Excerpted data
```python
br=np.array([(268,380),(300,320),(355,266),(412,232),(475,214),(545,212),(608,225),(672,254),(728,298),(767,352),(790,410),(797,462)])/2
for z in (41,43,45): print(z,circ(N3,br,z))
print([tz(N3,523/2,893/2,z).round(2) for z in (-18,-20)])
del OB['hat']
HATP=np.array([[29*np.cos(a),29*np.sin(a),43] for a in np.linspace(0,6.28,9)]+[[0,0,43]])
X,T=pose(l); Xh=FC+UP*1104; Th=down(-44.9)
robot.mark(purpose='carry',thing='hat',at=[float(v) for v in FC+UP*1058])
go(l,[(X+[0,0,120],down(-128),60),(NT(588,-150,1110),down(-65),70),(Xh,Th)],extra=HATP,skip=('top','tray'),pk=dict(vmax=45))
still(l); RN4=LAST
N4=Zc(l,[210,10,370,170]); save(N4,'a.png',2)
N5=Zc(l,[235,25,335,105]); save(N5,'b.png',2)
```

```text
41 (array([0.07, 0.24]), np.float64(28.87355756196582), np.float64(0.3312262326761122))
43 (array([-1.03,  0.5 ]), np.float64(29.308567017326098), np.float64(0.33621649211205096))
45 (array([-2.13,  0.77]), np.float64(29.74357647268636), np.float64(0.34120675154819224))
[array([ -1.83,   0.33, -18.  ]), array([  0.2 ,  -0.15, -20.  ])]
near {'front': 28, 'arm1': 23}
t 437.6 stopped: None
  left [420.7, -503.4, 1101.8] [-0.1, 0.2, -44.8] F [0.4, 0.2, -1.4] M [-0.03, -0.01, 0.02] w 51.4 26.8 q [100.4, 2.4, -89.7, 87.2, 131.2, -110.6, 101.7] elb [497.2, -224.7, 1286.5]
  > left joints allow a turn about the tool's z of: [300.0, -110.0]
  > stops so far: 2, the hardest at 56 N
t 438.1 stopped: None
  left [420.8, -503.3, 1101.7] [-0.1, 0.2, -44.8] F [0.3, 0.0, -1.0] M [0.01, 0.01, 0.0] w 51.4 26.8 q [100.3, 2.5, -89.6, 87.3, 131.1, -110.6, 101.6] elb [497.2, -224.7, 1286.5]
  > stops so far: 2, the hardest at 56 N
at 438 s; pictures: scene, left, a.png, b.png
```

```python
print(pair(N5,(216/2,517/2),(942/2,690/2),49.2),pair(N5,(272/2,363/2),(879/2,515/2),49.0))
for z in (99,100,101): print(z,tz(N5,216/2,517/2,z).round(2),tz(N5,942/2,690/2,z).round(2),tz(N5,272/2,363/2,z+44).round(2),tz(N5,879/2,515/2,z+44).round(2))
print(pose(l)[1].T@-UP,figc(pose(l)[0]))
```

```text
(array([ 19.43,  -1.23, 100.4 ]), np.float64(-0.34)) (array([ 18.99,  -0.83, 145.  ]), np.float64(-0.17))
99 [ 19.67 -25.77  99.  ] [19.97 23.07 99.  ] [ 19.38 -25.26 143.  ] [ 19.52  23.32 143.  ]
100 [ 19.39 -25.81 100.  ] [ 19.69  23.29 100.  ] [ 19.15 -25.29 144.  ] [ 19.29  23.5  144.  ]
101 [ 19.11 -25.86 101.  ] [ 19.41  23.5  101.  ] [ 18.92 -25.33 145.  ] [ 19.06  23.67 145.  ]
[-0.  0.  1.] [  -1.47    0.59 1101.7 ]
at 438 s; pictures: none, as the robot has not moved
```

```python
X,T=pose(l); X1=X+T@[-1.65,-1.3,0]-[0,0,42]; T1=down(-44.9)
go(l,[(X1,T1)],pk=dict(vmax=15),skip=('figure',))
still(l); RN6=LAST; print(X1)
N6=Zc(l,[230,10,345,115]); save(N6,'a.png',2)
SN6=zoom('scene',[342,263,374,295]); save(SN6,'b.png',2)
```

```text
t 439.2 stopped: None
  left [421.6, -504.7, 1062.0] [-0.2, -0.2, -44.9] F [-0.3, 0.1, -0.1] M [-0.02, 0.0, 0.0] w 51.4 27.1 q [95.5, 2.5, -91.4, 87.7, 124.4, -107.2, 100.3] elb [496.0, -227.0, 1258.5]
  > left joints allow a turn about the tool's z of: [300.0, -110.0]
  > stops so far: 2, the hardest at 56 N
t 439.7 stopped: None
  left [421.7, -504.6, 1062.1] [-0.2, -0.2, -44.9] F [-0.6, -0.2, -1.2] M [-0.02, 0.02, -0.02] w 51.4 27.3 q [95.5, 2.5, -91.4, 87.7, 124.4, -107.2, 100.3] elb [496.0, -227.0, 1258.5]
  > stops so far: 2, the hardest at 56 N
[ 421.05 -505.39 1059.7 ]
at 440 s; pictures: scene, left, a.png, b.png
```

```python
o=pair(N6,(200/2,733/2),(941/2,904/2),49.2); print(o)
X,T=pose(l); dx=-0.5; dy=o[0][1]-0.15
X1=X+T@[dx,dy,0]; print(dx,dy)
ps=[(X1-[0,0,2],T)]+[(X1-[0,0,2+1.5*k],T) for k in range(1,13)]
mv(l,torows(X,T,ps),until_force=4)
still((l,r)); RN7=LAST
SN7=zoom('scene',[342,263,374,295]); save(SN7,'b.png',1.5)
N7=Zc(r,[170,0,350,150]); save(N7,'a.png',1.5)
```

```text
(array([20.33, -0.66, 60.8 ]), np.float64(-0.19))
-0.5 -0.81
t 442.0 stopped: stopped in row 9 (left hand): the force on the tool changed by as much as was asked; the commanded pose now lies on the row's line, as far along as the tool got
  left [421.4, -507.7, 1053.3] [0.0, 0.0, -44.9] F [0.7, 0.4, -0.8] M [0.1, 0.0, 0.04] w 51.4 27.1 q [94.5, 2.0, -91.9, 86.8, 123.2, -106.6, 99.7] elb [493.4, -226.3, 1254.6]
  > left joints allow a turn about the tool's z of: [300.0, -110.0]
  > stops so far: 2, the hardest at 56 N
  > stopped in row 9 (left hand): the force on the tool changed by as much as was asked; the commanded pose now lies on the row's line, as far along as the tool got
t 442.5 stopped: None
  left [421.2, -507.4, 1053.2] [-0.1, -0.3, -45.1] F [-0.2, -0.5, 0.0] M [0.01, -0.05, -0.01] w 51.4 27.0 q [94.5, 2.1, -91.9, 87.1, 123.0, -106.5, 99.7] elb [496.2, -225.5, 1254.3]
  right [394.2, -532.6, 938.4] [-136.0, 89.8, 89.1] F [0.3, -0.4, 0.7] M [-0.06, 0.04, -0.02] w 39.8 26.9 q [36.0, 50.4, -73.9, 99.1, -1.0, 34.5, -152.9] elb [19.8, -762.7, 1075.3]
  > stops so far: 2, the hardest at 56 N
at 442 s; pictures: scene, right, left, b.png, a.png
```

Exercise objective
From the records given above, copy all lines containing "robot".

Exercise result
robot.mark(purpose='carry',thing='hat',at=[float(v) for v in FC+UP*1058])
at 438 s; pictures: none, as the robot has not moved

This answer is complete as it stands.